Oryori Eigetsu, Hongo: A Night of Ingredients at Their Best

In a converted machiya one street back from the main road — Furano Wagyu from Hokkaido, fresh fish from Karatsu, Tadao Gold pineapple from Okinawa. Eight counter seats, reservation only.

E

Eisuke Kameta

March 13, 2026

Solo Score

★★★★★

Budget

¥27,500 course (drinks extra)

Access

10 min walk from Toei Oedo Line Hongo-sanchome Exit 2

Oryori Eigetsu, Hongo: A Night of Ingredients at Their Best

Leaving Hongo-sanchome station, I turned away from the main road and entered a narrow lane. Old houses on both sides. Further in, a machiya with a noren curtain hanging outside. The signage is small. On a first visit you might walk past. That slight difficulty — and the relief when you find it — is part of what the evening becomes.

Oryori Eigetsu — pronounced “eigetsu.” The name refers to the waxing moon: the journey from new moon to full, the process of becoming complete.

The philosophy of the kitchen is clear. Draw out the best of carefully chosen ingredients. Nothing added that isn’t necessary. The result is that the quality of sourcing, the precision of the stock, and the accuracy of the heat are all plainly visible in each dish.

From Nishi-Azabu to Hongo

The restaurant has a predecessor. It was called Ryoriya Tokisai, in Nishi-Azabu, Minato-ku.

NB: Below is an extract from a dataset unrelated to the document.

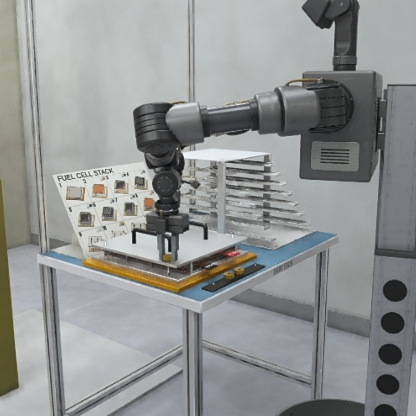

It opened quietly in 2015 in the basement of the Obana Building at 4-11-4 Nishi-Azabu — a counter and a private room, building a small, steady reputation. Then the building developed a serious water leak. A move became unavoidable.

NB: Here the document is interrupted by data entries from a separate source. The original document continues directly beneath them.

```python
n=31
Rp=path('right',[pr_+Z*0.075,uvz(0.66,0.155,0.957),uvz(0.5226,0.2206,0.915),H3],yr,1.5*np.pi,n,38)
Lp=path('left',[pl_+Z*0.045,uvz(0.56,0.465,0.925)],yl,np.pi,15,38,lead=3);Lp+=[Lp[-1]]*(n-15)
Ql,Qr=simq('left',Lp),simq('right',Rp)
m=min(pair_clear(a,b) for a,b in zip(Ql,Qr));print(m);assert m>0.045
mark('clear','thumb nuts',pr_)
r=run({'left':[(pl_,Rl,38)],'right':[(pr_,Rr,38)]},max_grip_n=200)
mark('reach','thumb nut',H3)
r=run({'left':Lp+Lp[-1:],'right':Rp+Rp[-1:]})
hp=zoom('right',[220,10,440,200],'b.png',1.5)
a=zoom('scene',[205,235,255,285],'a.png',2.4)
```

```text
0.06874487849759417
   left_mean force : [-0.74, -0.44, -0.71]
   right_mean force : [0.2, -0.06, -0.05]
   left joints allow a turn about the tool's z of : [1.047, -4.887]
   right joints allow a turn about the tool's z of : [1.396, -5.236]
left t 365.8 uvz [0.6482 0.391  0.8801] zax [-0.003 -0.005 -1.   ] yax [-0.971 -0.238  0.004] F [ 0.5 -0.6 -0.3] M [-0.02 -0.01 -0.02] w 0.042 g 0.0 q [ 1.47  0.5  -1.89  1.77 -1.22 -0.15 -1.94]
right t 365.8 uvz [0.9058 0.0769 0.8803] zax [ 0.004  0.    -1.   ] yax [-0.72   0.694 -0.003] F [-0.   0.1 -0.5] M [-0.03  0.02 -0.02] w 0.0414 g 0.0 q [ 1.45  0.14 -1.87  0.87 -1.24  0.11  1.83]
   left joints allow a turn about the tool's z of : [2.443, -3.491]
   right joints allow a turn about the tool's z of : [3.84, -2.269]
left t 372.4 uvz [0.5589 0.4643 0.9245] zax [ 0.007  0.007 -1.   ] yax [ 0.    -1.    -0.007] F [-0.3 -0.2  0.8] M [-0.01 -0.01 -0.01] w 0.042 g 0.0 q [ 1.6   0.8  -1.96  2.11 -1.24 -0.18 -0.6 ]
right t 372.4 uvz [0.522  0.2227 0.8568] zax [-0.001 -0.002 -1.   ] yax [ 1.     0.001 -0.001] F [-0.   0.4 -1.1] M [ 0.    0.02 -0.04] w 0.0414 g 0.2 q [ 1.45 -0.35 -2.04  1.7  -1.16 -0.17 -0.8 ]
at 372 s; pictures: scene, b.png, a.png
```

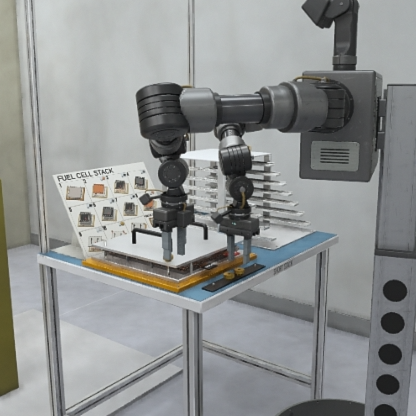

The new home was a machiya in Hongo, on the eastern edge of the city. The restaurant reopened as Oryori Eigetsu: eight counter seats only, no tables, a new name, some new vessels, and everything that had made Tokisai good brought forward intact.

Eight Seats, Counter Only

The room is the counter. No tables, no private rooms. Everyone — a single guest, a couple — sits at the same counter. This structure is, for a solo visitor, the best possible arrangement.

The chef works in a kitchen behind the counter, out of direct view. The proprietress — the okami — stands at the front. She explains each dish as it arrives: the ingredients, the vessel, the thinking. Her explanations are precise, warm, and genuinely informative. For a guest eating alone, this running account is part of what makes the evening coherent.

The evening begins with the Horiguchi kiriko selection. A wooden box is opened to reveal a set of cut-glass sake cups in various colors and patterns. The inside of the lid is inscribed with brushwork notes on each piece. The okami explains the motifs. You choose the one that appeals.

A wooden box containing an array of Horiguchi kiriko cut-glass sake cups, with handwritten notes on the inside of the lid

The Course

This was the ¥27,500 course. The sequence:

Sakizuke (appetizer) — Red taro stem and squid in tosa-zu dressing. The evening opened with a deep egg yolk and fresh shoots against a black lacquerware vessel.

Sakizuke. A deep egg yolk and green shoots against black lacquerware with gold maki-e on the lid

Vegetables — Chilled Kaga vegetables. Summer vegetables from Kanazawa arranged to show their cut surfaces. The vessel was a large crystal bowl with cut-glass patterning — the colors of the vegetables caught the light through the glass.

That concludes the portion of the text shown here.